We anticipate this standard will have a material impact on our condensed consolidated financial statements. While we are continuing to assess all potential impacts of the standard, we currently believe the adoption will have material impact on our accounting for sales commission expense, income tax provision and deferred taxes. We anticipate that certain client acquisition costs will be deferred over the expected client tenure. We expect our professional service revenues and insurance service revenues will remain substantially unchanged. The actual revenue recognition treatment required under the standard will be dependent on contract specific terms, and may vary in some instances from recognition at the time of billing.
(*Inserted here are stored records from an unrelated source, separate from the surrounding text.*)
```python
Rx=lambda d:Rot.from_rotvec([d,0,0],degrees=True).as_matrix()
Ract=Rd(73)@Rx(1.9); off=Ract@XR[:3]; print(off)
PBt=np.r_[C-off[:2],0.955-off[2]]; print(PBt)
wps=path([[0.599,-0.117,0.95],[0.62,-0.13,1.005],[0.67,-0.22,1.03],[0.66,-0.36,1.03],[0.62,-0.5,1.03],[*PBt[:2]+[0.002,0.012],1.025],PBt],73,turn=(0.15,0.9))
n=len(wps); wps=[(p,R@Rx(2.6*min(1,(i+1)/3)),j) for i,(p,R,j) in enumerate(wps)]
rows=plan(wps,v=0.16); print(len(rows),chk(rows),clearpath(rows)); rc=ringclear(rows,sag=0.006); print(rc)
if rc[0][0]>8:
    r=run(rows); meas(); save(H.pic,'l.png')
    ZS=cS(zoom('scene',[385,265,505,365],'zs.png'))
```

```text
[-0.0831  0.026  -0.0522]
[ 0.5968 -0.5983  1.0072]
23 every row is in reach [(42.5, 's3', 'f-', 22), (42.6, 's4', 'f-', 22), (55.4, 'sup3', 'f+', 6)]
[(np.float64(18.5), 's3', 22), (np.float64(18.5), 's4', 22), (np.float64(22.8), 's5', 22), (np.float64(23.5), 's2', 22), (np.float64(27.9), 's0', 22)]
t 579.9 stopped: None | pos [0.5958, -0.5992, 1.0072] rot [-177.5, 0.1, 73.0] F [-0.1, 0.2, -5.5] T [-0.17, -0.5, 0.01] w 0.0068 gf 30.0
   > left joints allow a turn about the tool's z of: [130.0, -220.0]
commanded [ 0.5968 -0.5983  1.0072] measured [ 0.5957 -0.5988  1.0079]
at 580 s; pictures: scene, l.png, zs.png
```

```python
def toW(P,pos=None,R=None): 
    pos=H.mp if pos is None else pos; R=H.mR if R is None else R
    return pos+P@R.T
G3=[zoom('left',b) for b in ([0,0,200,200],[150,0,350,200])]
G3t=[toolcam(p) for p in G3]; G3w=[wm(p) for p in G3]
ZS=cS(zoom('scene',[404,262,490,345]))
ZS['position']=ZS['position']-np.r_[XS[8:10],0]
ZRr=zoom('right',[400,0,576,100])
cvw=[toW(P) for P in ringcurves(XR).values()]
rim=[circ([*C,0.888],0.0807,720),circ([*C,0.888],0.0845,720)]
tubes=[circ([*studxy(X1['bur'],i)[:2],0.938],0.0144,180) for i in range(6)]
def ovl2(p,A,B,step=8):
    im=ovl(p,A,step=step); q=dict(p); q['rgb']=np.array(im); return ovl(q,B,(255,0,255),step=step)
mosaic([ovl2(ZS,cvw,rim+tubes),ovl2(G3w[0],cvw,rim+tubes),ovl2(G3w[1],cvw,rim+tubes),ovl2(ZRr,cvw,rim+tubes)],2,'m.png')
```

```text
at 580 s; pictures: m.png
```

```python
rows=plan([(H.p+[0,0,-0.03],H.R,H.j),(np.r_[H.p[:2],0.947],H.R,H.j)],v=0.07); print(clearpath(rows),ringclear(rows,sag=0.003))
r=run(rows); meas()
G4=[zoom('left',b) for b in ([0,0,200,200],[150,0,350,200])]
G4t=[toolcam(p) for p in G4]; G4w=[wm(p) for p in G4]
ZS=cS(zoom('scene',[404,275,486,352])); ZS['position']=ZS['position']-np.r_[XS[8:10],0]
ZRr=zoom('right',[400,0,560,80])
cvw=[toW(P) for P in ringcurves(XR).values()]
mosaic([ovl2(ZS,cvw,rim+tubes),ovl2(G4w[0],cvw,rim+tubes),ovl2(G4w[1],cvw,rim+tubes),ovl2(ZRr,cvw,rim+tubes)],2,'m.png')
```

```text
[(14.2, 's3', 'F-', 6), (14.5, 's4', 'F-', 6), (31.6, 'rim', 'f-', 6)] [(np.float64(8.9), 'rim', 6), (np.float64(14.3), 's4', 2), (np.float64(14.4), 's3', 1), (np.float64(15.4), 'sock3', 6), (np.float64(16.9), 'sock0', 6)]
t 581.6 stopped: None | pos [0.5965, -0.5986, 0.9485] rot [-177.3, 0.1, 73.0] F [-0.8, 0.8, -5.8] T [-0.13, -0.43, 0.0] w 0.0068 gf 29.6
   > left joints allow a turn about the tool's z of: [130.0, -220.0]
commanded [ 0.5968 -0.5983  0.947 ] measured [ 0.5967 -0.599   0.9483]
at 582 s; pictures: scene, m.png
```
Statement of Cash Flows - In November and August 2016, the FASB issued (ASU) 2016-18 - Statement of Cash Flows (Topic 230): Restricted Cash and 2016-15-Statement of Cash Flows (Topic 230): Classification of Certain Cash Receipts and Cash Payments. The new guidance is intended to reduce diversity in practice in how restricted cash and other certain transactions are classified in the statement of cash flows. The amendments are effective for annual reporting periods, and interim periods within those years, beginning after December 15, 2017. Early adoption is permitted, provided that all of the amendments are adopted in the same period. The guidance requires application using a retrospective transition method.

As of June 30, 2017 and December 31, 2016, we had total restricted cash, restricted cash equivalents and payroll funds collected of $741.1 million and $1.0 billion, respectively. Currently, changes in these balances are presented as operating cash activities in the condensed consolidated statements of cash flows. Under the new guidance, changes in these amounts will be included with cash and cash equivalents when reconciling the beginning-of-period and end-of-period total amounts shown on the condensed consolidated statements of cash flows.

Although there are several other new accounting pronouncements issued or proposed by the FASB, which we have adopted or will adopt, as applicable, we do not believe any of these other accounting pronouncements have had or will have a material impact on its consolidated financial position, operating results or statements of cash flows.